Brown and drain beef and onion. Add all the other ingredients. Bake uncovered at 325 degrees F for 1 hour, stirring occasionally.

Whee, meals for a week!

Wednesday, October 19, 2005

At this point, the World Series is just frosting

Ha! My siblings aren't answering their phones right now. They spent all season riding me about how my Astros were games and games behind their Cardinals, and now...well, as I told my brother, winning the division doesn't mean much if you can't win the pennant.

This is particularly sweet as my sister took evil glee in calling me Monday night when Pujols broke our hearts with that homer. The message I left her? A gentle reminder that the baseball gods punish those who gloat too early, and oh yeah, who won the last game ever in Busch Stadium? Yeah, wasn't the Cardinals.

Awesomest post-game information: apparently the Astros' owner promised to buy Roy Oswalt a bulldozer if he won. New construction equipment all around, I say!

Confidential to Roy O.: if you're looking for a mother for your children, I'm your gal. And you know how I feel about kids, so that means something.

Tuesday, October 18, 2005

Stop the university, I want to get off

So this whole grad school experience has taken a sharp turn for the difficult this week, as things start moving inexorably toward finals in a very ominous way. Ominous like having two presentations in one day—I'll be dead after Tuesday, so if you've got something to say, say it now. Some notes:

Panopticon is a funny word
I don't know if you've ever read Foucault, but we're doing Discipline and Punish in Theory tomorrow. It's a fascinating book and wonderfully written, with the added bonus of being scary as all get-out. Foucault seems to have this idea that everybody should live in a sort of imagined panopticon, which is where you are constantly under surveillance, and you know it, so you behave. Very 1984, right? It is, of course, more complicated than that—he has some fun (anti-)Marxist ideas about how it would maximize production and so on—but mostly it led to my informal discussion group trying to plot an overthrow of our theory class that featured the phrase "Stop gazing at me, Dave!"

See? This is what happens to humor under stress.
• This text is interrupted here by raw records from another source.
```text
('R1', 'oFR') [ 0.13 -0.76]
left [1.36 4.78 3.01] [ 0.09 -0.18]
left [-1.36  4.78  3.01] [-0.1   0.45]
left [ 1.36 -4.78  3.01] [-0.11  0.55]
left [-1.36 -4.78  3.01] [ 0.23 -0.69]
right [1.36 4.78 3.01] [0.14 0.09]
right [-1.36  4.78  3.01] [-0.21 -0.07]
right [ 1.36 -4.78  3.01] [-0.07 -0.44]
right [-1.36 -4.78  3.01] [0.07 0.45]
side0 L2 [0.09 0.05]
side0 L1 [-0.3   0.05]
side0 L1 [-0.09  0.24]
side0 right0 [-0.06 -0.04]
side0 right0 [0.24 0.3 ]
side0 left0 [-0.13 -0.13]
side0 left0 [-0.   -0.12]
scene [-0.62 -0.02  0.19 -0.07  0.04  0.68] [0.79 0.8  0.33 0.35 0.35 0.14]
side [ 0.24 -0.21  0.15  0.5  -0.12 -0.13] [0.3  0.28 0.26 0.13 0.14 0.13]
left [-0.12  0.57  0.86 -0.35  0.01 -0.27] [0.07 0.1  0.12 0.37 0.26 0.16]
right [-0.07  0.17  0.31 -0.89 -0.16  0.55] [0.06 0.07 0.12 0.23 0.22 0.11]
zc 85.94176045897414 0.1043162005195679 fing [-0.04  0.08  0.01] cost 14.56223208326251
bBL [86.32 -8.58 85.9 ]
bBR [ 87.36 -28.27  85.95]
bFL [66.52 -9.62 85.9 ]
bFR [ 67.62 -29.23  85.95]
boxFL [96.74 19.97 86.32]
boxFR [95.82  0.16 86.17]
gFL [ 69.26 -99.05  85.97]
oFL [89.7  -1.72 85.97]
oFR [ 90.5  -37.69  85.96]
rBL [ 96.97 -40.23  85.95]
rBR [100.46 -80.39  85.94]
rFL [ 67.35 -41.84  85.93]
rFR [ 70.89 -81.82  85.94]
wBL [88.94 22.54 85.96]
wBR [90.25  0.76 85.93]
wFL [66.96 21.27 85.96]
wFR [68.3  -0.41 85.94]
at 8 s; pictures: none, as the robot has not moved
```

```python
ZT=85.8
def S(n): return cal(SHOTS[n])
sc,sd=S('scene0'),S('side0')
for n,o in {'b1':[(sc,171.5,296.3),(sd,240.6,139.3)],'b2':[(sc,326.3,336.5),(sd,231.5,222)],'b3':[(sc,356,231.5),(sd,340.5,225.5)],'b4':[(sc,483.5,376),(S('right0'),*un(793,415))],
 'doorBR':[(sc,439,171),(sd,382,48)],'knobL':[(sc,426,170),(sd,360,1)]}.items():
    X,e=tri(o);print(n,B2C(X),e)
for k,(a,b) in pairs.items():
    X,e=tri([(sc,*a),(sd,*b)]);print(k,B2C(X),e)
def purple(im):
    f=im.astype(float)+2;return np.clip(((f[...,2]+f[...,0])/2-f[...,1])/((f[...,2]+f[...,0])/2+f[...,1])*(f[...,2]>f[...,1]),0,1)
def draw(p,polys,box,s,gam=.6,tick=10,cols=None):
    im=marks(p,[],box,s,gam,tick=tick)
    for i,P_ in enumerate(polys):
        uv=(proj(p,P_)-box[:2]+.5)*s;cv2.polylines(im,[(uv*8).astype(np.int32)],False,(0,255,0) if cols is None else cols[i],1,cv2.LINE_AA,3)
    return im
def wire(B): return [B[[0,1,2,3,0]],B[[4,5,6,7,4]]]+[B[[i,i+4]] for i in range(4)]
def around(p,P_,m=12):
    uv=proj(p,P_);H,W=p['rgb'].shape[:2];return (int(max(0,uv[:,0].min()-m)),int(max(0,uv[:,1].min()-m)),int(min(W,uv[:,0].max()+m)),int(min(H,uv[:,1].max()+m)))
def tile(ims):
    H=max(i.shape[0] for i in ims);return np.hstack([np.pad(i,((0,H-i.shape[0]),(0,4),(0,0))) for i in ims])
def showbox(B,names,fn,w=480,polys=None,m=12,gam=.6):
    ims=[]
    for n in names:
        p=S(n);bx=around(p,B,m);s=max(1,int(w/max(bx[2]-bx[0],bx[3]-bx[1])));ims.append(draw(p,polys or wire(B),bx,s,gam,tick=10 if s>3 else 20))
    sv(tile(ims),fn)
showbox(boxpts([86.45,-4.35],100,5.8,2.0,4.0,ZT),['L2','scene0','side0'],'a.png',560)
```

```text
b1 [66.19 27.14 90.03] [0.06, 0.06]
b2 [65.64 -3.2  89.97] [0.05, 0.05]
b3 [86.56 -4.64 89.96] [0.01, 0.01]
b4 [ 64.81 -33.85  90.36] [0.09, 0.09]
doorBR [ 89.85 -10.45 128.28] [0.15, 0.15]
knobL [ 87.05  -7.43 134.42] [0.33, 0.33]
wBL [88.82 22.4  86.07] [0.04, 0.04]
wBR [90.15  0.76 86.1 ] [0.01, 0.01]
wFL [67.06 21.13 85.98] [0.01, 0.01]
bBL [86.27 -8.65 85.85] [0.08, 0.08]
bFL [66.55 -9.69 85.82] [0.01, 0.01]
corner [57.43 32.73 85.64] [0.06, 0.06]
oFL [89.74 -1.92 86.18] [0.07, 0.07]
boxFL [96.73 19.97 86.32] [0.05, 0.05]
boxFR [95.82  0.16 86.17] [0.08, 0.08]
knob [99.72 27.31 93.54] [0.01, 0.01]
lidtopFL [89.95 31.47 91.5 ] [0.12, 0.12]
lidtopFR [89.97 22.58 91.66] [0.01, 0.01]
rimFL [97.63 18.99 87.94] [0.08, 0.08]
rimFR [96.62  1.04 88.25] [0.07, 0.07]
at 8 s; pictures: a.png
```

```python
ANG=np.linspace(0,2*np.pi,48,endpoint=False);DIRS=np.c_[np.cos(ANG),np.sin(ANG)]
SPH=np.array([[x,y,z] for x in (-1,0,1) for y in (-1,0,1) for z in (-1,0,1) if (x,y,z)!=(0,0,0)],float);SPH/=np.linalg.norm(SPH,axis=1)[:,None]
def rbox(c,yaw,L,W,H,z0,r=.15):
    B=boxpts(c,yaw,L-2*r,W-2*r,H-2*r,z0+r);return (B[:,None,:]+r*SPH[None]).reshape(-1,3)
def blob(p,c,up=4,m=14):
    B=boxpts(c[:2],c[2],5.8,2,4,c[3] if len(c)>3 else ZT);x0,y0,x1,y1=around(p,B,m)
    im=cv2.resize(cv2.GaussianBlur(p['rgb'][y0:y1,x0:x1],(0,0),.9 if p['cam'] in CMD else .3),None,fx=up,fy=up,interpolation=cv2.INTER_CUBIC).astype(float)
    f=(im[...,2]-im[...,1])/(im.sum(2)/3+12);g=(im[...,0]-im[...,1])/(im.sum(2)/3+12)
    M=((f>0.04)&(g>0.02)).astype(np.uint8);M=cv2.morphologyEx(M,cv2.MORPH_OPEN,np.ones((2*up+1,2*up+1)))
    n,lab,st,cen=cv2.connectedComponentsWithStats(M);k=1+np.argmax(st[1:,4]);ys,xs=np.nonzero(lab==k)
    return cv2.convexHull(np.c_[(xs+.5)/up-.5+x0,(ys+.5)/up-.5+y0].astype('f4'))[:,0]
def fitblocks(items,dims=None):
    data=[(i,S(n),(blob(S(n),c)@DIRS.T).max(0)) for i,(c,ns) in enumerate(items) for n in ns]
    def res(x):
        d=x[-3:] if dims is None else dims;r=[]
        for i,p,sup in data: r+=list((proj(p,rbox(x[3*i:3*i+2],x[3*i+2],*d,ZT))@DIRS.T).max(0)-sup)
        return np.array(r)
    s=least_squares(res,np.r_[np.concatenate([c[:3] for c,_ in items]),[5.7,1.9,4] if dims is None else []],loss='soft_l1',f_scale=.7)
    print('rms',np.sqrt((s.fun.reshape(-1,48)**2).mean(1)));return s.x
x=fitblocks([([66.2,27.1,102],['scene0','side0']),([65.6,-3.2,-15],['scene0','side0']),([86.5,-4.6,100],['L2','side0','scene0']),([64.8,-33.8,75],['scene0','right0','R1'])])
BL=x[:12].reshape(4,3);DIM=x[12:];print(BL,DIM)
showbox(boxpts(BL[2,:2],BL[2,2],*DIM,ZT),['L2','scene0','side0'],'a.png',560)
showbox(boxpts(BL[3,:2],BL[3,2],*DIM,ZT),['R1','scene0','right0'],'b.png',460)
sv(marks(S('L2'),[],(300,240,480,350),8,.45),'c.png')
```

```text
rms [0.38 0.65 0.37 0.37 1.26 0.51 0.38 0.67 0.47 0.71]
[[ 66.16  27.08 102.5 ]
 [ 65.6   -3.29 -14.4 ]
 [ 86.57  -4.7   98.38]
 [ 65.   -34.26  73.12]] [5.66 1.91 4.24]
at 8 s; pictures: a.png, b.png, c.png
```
Speaking of things not being funny anymore
Early in the semester, I was kind of having fun telling people that I was reading until my eyes bled. That was an enjoyably visceral (if cliched) metaphor, but it's abruptly stopped being funny this weekend, as my eyes have literally started to hurt at all times. For the past four days, there's been kind of a dull pain in my eyes that feels like the precursor to a migraine that will never come. It's leading me to have wild day-mares about slowly going blind from reading like Mac in Eight Cousins by Louisa May Alcott.* Mac had to wear green goggles and he couldn't read anything for like, a year. The horror! Anyway, there's no point to this except maybe that there's a physical component to my pain. It wasn't helped by the fact that I stabbed myself in the eyeball with the corner of my comforter this morning, in a boneheaded moment that could only have happened to me. Flipping the comforter off the floor onto the bed, and whoosh! It's in my eyeball and I'm cursing. Owie.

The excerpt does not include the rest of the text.